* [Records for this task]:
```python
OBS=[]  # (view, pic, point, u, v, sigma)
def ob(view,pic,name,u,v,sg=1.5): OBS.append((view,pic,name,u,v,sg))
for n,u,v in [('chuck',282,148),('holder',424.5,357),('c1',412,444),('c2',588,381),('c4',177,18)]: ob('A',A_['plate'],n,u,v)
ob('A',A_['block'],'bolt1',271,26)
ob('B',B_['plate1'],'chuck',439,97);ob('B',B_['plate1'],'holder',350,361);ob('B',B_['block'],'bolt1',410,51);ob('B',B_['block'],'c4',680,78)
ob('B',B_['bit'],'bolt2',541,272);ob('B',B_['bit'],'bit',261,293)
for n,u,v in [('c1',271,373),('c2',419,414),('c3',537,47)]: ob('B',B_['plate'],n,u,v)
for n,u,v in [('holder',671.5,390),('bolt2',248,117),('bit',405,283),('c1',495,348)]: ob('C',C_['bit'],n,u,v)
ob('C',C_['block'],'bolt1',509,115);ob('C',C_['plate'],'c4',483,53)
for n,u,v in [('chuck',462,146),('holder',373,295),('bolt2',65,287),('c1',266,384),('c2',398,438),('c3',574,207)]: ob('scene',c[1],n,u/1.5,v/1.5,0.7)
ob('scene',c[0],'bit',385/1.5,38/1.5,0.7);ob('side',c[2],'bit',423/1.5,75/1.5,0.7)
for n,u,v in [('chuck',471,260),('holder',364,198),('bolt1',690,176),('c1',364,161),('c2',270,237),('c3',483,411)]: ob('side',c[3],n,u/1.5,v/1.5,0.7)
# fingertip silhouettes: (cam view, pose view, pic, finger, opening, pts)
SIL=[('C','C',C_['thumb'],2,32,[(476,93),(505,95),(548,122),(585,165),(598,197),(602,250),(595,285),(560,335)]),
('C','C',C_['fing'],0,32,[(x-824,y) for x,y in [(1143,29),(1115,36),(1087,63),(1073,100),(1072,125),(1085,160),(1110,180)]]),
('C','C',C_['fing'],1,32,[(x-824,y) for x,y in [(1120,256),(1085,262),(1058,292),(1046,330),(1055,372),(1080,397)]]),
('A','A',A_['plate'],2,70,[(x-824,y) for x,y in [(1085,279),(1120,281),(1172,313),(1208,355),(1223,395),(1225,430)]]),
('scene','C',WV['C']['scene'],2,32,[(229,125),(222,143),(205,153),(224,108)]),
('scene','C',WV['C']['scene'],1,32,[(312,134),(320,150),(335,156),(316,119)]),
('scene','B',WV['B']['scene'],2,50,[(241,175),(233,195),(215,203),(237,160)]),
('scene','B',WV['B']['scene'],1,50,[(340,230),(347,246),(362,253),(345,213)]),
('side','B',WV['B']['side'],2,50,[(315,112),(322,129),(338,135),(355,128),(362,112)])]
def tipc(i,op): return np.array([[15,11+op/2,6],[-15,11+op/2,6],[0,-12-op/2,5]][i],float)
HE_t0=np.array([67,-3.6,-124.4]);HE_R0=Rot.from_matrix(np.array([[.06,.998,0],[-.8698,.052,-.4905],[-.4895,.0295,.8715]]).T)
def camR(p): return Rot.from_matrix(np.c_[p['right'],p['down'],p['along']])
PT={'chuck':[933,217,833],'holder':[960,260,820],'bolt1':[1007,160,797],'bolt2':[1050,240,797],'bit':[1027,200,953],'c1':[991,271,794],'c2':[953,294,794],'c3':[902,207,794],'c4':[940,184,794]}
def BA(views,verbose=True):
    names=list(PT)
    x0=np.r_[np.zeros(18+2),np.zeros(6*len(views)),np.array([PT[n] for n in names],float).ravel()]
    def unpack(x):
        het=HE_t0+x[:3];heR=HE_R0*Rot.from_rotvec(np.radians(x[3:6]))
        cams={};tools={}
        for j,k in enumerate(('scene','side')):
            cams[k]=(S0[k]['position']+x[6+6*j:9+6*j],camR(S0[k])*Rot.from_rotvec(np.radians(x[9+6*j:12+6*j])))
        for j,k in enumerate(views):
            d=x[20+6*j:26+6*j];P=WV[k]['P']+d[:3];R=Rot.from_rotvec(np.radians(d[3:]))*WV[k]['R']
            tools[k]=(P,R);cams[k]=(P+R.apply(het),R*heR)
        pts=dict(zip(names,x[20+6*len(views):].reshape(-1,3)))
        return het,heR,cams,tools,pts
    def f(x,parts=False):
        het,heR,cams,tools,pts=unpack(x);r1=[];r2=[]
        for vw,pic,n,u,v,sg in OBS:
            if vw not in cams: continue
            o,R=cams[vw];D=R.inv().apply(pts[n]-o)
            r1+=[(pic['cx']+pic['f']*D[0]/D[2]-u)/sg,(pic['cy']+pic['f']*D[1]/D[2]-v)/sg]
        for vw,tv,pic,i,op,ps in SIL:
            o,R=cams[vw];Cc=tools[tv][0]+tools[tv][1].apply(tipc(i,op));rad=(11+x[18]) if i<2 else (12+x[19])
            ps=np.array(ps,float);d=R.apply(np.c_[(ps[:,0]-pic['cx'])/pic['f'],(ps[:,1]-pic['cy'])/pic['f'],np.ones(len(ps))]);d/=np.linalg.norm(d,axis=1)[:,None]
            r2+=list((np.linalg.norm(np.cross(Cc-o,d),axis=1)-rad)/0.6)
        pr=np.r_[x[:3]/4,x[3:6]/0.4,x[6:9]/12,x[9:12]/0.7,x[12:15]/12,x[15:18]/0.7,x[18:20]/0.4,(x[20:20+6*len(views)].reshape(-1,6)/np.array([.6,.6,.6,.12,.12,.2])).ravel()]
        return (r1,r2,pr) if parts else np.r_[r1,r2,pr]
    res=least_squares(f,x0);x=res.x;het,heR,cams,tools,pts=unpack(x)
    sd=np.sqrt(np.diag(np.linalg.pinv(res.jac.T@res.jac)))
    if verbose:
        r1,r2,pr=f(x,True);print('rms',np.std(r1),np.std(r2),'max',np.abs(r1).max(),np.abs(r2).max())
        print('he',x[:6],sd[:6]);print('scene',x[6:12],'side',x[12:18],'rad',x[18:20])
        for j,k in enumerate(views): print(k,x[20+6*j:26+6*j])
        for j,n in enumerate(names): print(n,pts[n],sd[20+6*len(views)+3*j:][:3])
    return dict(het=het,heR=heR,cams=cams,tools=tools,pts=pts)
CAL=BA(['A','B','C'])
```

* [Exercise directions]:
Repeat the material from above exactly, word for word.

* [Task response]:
```python
OBS=[]  # (view, pic, point, u, v, sigma)
def ob(view,pic,name,u,v,sg=1.5): OBS.append((view,pic,name,u,v,sg))
for n,u,v in [('chuck',282,148),('holder',424.5,357),('c1',412,444),('c2',588,381),('c4',177,18)]: ob('A',A_['plate'],n,u,v)
ob('A',A_['block'],'bolt1',271,26)
ob('B',B_['plate1'],'chuck',439,97);ob('B',B_['plate1'],'holder',350,361);ob('B',B_['block'],'bolt1',410,51);ob('B',B_['block'],'c4',680,78)
ob('B',B_['bit'],'bolt2',541,272);ob('B',B_['bit'],'bit',261,293)
for n,u,v in [('c1',271,373),('c2',419,414),('c3',537,47)]: ob('B',B_['plate'],n,u,v)
for n,u,v in [('holder',671.5,390),('bolt2',248,117),('bit',405,283),('c1',495,348)]: ob('C',C_['bit'],n,u,v)
ob('C',C_['block'],'bolt1',509,115);ob('C',C_['plate'],'c4',483,53)
for n,u,v in [('chuck',462,146),('holder',373,295),('bolt2',65,287),('c1',266,384),('c2',398,438),('c3',574,207)]: ob('scene',c[1],n,u/1.5,v/1.5,0.7)
ob('scene',c[0],'bit',385/1.5,38/1.5,0.7);ob('side',c[2],'bit',423/1.5,75/1.5,0.7)
for n,u,v in [('chuck',471,260),('holder',364,198),('bolt1',690,176),('c1',364,161),('c2',270,237),('c3',483,411)]: ob('side',c[3],n,u/1.5,v/1.5,0.7)
# fingertip silhouettes: (cam view, pose view, pic, finger, opening, pts)
SIL=[('C','C',C_['thumb'],2,32,[(476,93),(505,95),(548,122),(585,165),(598,197),(602,250),(595,285),(560,335)]),
('C','C',C_['fing'],0,32,[(x-824,y) for x,y in [(1143,29),(1115,36),(1087,63),(1073,100),(1072,125),(1085,160),(1110,180)]]),
('C','C',C_['fing'],1,32,[(x-824,y) for x,y in [(1120,256),(1085,262),(1058,292),(1046,330),(1055,372),(1080,397)]]),
('A','A',A_['plate'],2,70,[(x-824,y) for x,y in [(1085,279),(1120,281),(1172,313),(1208,355),(1223,395),(1225,430)]]),
('scene','C',WV['C']['scene'],2,32,[(229,125),(222,143),(205,153),(224,108)]),
('scene','C',WV['C']['scene'],1,32,[(312,134),(320,150),(335,156),(316,119)]),
('scene','B',WV['B']['scene'],2,50,[(241,175),(233,195),(215,203),(237,160)]),
('scene','B',WV['B']['scene'],1,50,[(340,230),(347,246),(362,253),(345,213)]),
('side','B',WV['B']['side'],2,50,[(315,112),(322,129),(338,135),(355,128),(362,112)])]
def tipc(i,op): return np.array([[15,11+op/2,6],[-15,11+op/2,6],[0,-12-op/2,5]][i],float)
HE_t0=np.array([67,-3.6,-124.4]);HE_R0=Rot.from_matrix(np.array([[.06,.998,0],[-.8698,.052,-.4905],[-.4895,.0295,.8715]]).T)
def camR(p): return Rot.from_matrix(np.c_[p['right'],p['down'],p['along']])
PT={'chuck':[933,217,833],'holder':[960,260,820],'bolt1':[1007,160,797],'bolt2':[1050,240,797],'bit':[1027,200,953],'c1':[991,271,794],'c2':[953,294,794],'c3':[902,207,794],'c4':[940,184,794]}
def BA(views,verbose=True):
    names=list(PT)
    x0=np.r_[np.zeros(18+2),np.zeros(6*len(views)),np.array([PT[n] for n in names],float).ravel()]
    def unpack(x):
        het=HE_t0+x[:3];heR=HE_R0*Rot.from_rotvec(np.radians(x[3:6]))
        cams={};tools={}
        for j,k in enumerate(('scene','side')):
            cams[k]=(S0[k]['position']+x[6+6*j:9+6*j],camR(S0[k])*Rot.from_rotvec(np.radians(x[9+6*j:12+6*j])))
        for j,k in enumerate(views):
            d=x[20+6*j:26+6*j];P=WV[k]['P']+d[:3];R=Rot.from_rotvec(np.radians(d[3:]))*WV[k]['R']
            tools[k]=(P,R);cams[k]=(P+R.apply(het),R*heR)
        pts=dict(zip(names,x[20+6*len(views):].reshape(-1,3)))
        return het,heR,cams,tools,pts
    def f(x,parts=False):
        het,heR,cams,tools,pts=unpack(x);r1=[];r2=[]
        for vw,pic,n,u,v,sg in OBS:
            if vw not in cams: continue
            o,R=cams[vw];D=R.inv().apply(pts[n]-o)
            r1+=[(pic['cx']+pic['f']*D[0]/D[2]-u)/sg,(pic['cy']+pic['f']*D[1]/D[2]-v)/sg]
        for vw,tv,pic,i,op,ps in SIL:
            o,R=cams[vw];Cc=tools[tv][0]+tools[tv][1].apply(tipc(i,op));rad=(11+x[18]) if i<2 else (12+x[19])
            ps=np.array(ps,float);d=R.apply(np.c_[(ps[:,0]-pic['cx'])/pic['f'],(ps[:,1]-pic['cy'])/pic['f'],np.ones(len(ps))]);d/=np.linalg.norm(d,axis=1)[:,None]
            r2+=list((np.linalg.norm(np.cross(Cc-o,d),axis=1)-rad)/0.6)
        pr=np.r_[x[:3]/4,x[3:6]/0.4,x[6:9]/12,x[9:12]/0.7,x[12:15]/12,x[15:18]/0.7,x[18:20]/0.4,(x[20:20+6*len(views)].reshape(-1,6)/np.array([.6,.6,.6,.12,.12,.2])).ravel()]
        return (r1,r2,pr) if parts else np.r_[r1,r2,pr]
    res=least_squares(f,x0);x=res.x;het,heR,cams,tools,pts=unpack(x)
    sd=np.sqrt(np.diag(np.linalg.pinv(res.jac.T@res.jac)))
    if verbose:
        r1,r2,pr=f(x,True);print('rms',np.std(r1),np.std(r2),'max',np.abs(r1).max(),np.abs(r2).max())
        print('he',x[:6],sd[:6]);print('scene',x[6:12],'side',x[12:18],'rad',x[18:20])
        for j,k in enumerate(views): print(k,x[20+6*j:26+6*j])
        for j,n in enumerate(names): print(n,pts[n],sd[20+6*len(views)+3*j:][:3])
    return dict(het=het,heR=heR,cams=cams,tools=tools,pts=pts)
CAL=BA(['A','B','C'])
```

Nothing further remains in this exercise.